Adversarial attacks are a major deterrent towards the reliable use of machine learning models. A powerful type of adversarial attacks is the patch-based attack, wherein the adversarial perturbations modify localized patches or specific areas within the images to deceive the trained machine learning model. In this paper, we introduce Outlier Detection and Dimension Reduction (ODDR), a holistic defense mechanism designed to effectively mitigate patch-based adversarial attacks. In our approach, we posit that input features corresponding to adversarial patches, whether naturalistic or otherwise, deviate from the inherent distribution of the remaining image sample and can be identified as outliers or anomalies. ODDR employs a three-stage pipeline: Fragmentation, Segregation, and Neutralization, providing a model-agnostic solution applicable to both image classification and object detection tasks. The Fragmentation stage parses the samples into chunks for the subsequent Segregation process. Here, outlier detection techniques identify and segregate the anomalous features associated with adversarial perturbations. The Neutralization stage utilizes dimension reduction methods on the outliers to mitigate the impact of adversarial perturbations without sacrificing pertinent information necessary for the machine learning task. Extensive testing on benchmark datasets and state-of-the-art adversarial patches demonstrates the effectiveness of ODDR. Results indicate robust accuracies matching and lying within a small range of clean accuracies (1%-3% for classification and 3%-5% for object detection), with only a marginal compromise of 1%-2% in performance on clean samples, thereby significantly outperforming other defenses.

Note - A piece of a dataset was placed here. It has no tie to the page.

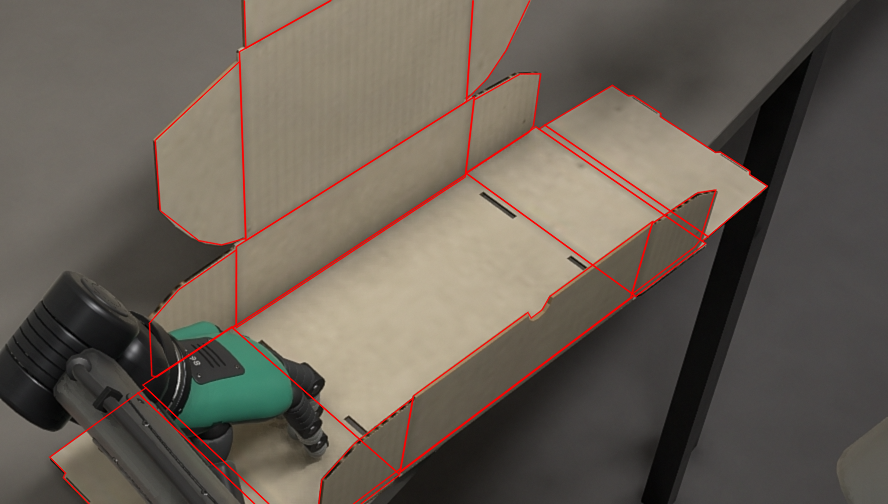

翻译：对抗性攻击是机器学习模型可靠使用的主要障碍。其中一种强大的攻击类型是基于补丁的攻击，通过修改图像中的局部补丁或特定区域来欺骗训练好的机器学习模型。本文提出了一种整体防御机制——异常检测与降维（ODDR），旨在有效缓解基于补丁的对抗性攻击。在该方法中，我们假设与对抗性补丁对应的输入特征（无论是自然形态还是其他形态）会偏离剩余图像样本的固有分布，并可被识别为离群值或异常值。ODDR采用三阶段流水线：碎片化、分离与中和，提供了一种与模型无关的解决方案，适用于图像分类和目标检测任务。碎片化阶段将样本解析为若干片段，以供后续分离过程使用；在该过程中，异常检测技术识别并分离与对抗性扰动相关的异常特征。中和阶段利用降维方法处理异常特征，以减轻对抗性扰动的影响，同时保留机器学习任务所需的关键信息。在基准数据集和现有最优对抗性补丁上的大量测试表明了ODDR的有效性。结果表明，其鲁棒准确率与干净样本准确率相当且波动范围较小（分类任务为1%-3%，目标检测任务为3%-5%），仅在干净样本上的性能损失1%-2%，显著优于其他防御方法。